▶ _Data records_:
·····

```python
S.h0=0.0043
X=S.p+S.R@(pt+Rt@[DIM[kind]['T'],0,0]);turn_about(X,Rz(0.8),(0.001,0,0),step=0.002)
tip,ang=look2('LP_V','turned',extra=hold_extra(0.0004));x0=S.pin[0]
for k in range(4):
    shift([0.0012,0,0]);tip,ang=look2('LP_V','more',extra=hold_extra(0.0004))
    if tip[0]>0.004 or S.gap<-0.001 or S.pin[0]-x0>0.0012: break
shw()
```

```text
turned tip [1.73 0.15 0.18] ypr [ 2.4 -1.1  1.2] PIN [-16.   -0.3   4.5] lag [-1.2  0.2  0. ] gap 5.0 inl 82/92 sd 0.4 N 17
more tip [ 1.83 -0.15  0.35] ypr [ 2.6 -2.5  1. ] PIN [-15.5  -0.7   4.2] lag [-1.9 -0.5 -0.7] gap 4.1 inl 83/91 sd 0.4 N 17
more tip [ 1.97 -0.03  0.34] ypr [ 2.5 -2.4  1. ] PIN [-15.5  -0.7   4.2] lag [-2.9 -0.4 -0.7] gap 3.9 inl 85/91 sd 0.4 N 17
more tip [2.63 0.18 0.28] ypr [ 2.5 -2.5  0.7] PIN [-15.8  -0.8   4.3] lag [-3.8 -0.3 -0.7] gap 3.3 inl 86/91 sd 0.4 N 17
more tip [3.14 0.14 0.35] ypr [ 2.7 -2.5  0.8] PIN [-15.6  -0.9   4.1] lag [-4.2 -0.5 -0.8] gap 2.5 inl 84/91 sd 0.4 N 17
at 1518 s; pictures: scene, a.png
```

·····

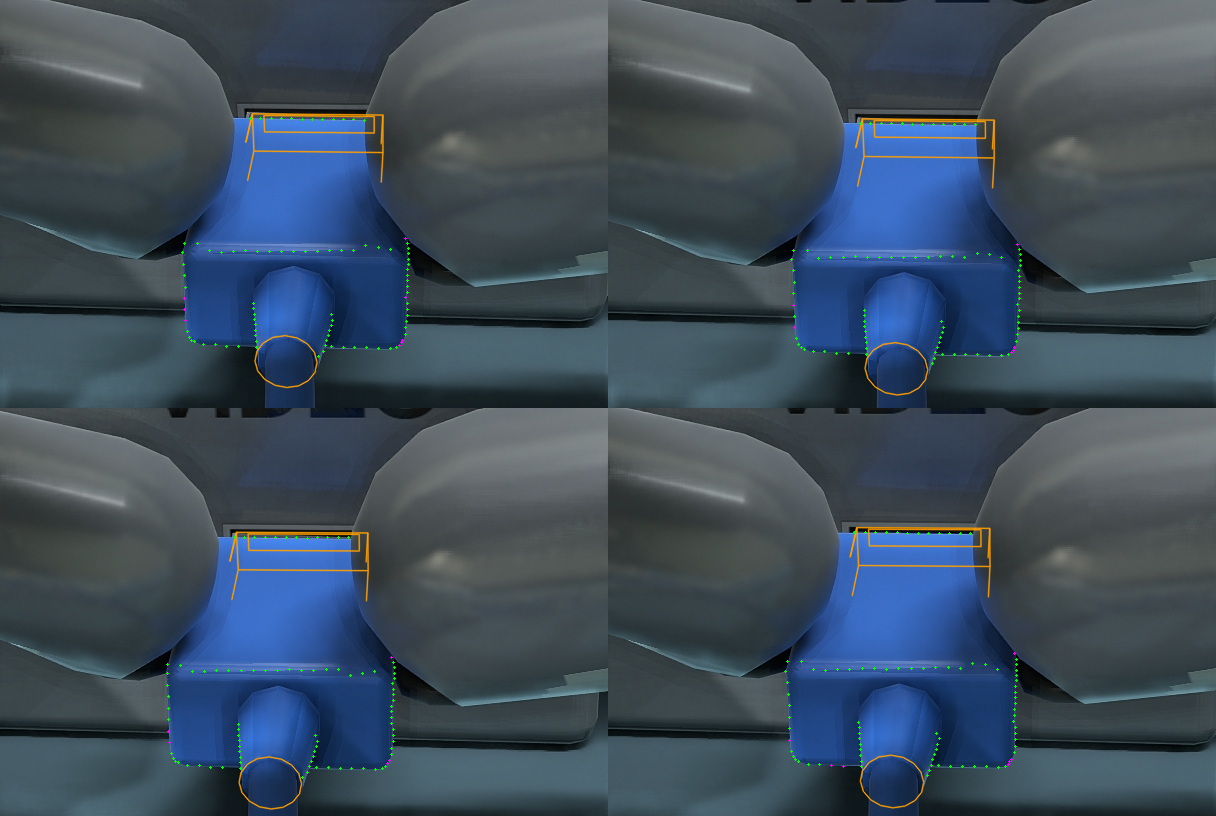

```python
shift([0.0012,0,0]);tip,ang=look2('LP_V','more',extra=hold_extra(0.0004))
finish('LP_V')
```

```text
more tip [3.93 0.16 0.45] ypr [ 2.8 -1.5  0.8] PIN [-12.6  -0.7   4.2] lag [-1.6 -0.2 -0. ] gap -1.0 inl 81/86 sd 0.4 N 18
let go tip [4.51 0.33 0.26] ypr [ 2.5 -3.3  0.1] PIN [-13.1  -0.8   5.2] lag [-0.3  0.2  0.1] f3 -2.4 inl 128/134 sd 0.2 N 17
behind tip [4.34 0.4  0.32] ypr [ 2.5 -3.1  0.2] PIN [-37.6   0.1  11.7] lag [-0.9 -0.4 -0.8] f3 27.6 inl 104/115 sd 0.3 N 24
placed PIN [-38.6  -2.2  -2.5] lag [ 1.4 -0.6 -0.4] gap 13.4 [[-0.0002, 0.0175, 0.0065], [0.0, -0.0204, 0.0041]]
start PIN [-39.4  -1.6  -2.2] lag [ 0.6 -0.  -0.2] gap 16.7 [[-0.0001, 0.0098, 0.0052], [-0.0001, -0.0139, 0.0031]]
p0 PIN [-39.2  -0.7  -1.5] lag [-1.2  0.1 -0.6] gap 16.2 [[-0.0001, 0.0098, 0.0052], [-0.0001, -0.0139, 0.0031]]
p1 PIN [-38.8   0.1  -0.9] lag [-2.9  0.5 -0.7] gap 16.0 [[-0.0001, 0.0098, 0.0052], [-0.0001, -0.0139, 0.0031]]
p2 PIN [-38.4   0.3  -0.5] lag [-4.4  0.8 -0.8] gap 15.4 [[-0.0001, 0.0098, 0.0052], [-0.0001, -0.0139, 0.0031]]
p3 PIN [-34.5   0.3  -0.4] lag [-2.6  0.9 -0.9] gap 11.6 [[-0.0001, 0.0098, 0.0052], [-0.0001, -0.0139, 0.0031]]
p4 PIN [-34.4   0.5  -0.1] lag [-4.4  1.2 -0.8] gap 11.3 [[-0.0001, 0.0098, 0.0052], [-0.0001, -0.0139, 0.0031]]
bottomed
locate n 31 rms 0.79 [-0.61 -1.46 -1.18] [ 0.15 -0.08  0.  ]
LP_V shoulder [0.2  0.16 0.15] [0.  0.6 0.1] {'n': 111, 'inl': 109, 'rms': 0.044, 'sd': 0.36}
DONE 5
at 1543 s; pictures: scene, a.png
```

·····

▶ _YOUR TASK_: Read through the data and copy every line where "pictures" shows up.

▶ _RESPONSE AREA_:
at 1518 s; pictures: scene, a.png
at 1543 s; pictures: scene, a.png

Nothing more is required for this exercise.